Originally created 03/14/97

Studies support possibility of ancient Martian microbes



WASHINGTON (AP) - A theory that microbes once lived on Mars is boosted by two new studies of a rock that was blasted away from the red planet and eventually landed on Earth.

Researchers at the University of Wisconsin, Madison, and at the California Institute of Technology said the new studies do not prove that Martian microbes once lived in the rock. But they remove one challenge based on the temperature history of the potato-size chunk of Mars.

"We have ruled out the high temperature hypothesis" that would have made life impossible, said John W. Valley of the University of Wisconsin. "I still don't have final answers. There should still be skepticism."

Wisconsin scientists determined the range of temperatures the rock was exposed to by analyzing the ratios of carbon and oxygen isotopes. At Cal Tech, researchers traced the temperature history by measuring magnetic fields within the rock. Both studies will be published Friday in the journal Science.

NASA scientists last summer claimed that small globules of carbonate found inside a Martian meteorite were the fossilized remains of microbes or bacteria that lived on the red planet more than 15 million years ago.

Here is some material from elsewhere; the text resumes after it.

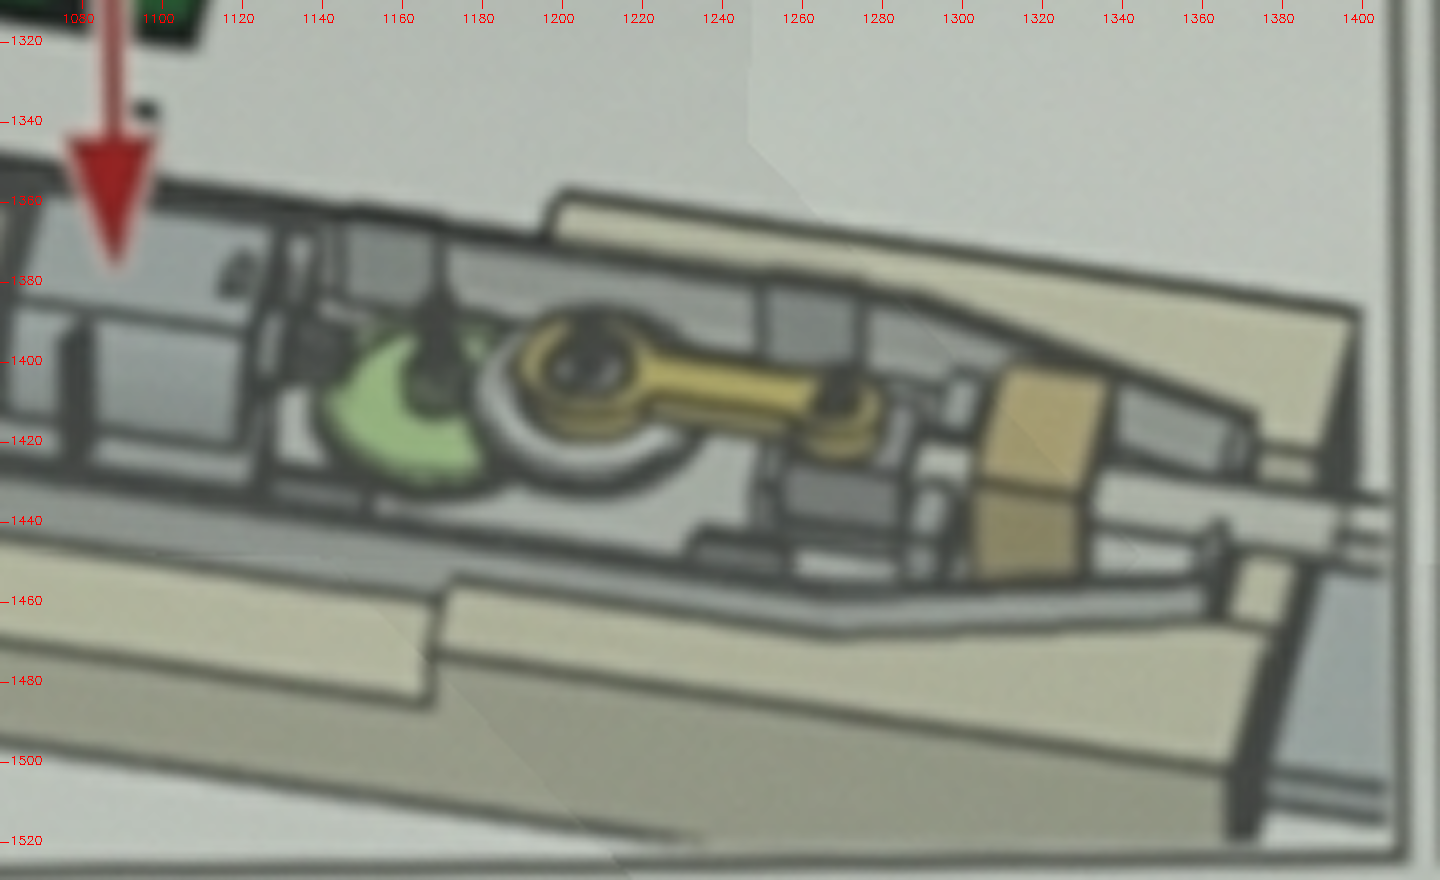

Based on a microscopic and chemical analysis of the globules, the NASA team theorized that the microbes lived and died in the rock, leaving behind organic chemicals and fossilized remains. The rock was then blasted from the Mars surface by a meteorite impact, spent thousands of years wandering in space and then fell to Earth in the Antarctic. The rock was recovered from an ice field and identified by chemical composition as coming from Mars.

A major challenge to the theory has been that the carbonate globules actually formed by inorganic processes at temperatures of more than 1,200 degrees, far too hot for life.

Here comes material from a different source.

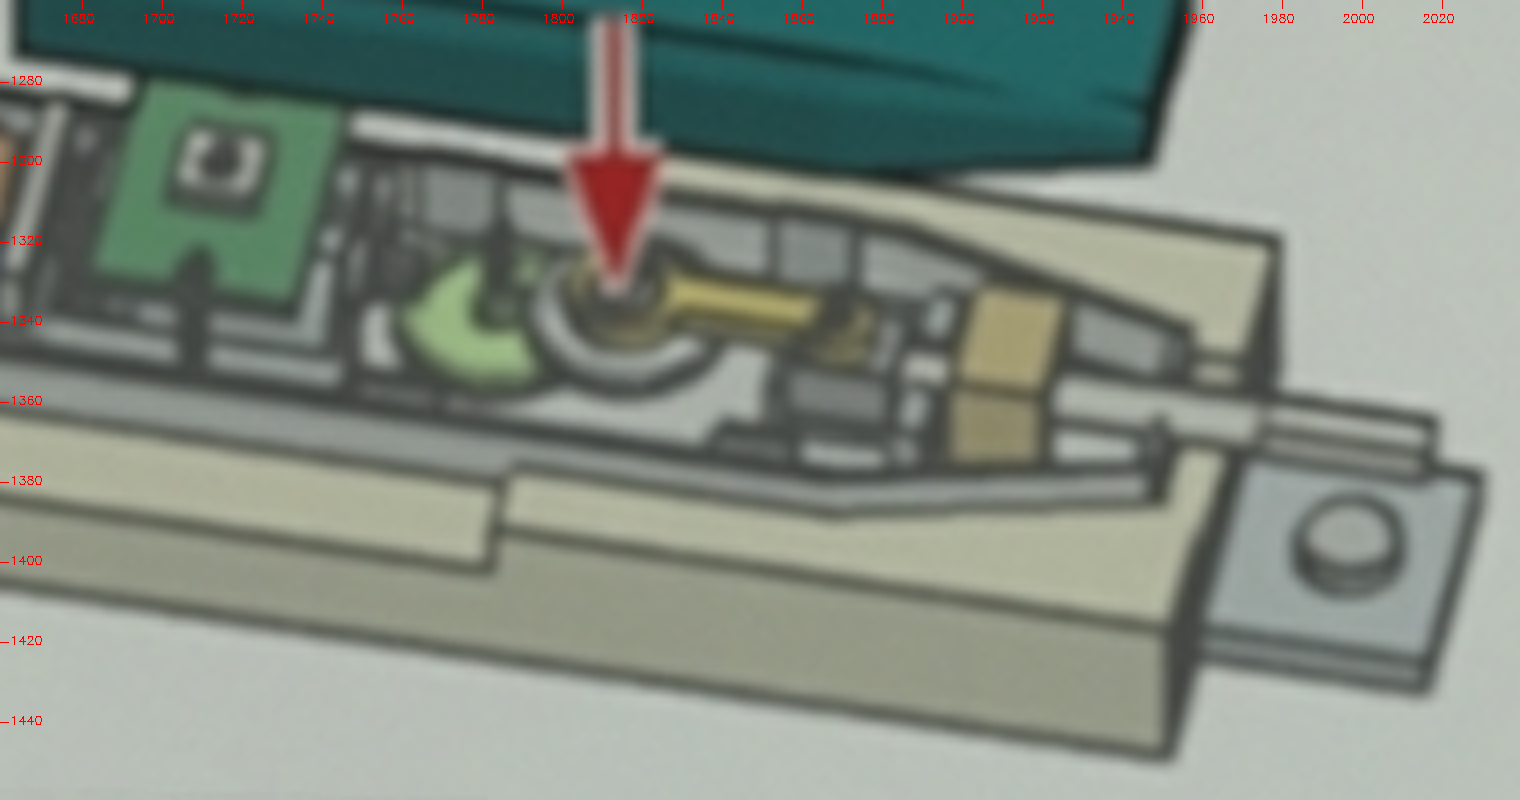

But the new studies show that temperatures of the globules never exceeded 212 degrees - scalding, but still within the living range of known life forms.

"Our work shows that there are no show stopper lines of evidence in the temperature," said Valley. There are other reasons to be skeptical, however, he said, "and it will be difficult to convince the world one way or the other."

"Our results don't prove there was life," said Joseph L. Kirschvink, head of the Cal Tech team. But the finding proves that the possibility of life cannot be eliminated because of temperature, he said.

The Cal Tech team determined the temperature history of the rock by measuring the magnetic field direction of tiny parts of the samples. The magnetic field direction in a rock will change slightly each time it is heated and cooled.

"To make the measurement, we had to saw apart a specimen the size of a grain of sand," said Altair T. Maine, a member of the Cal Tech team.

Kirschvink said his team found that after the rock cooled from a melt some 4 billion years ago, it was never again heated to a temperature lethal to all life.

The Cal Tech study also showed that early in the history of Mars, the planet had a magnetic field similar to that of Earth. Kirschvink said this means the planet probably had an atmosphere. A strong magnetic field allows a planet to retain an atmosphere.

Over billions years, however, Mars has lost its magnetic field and most of its atmosphere, he said.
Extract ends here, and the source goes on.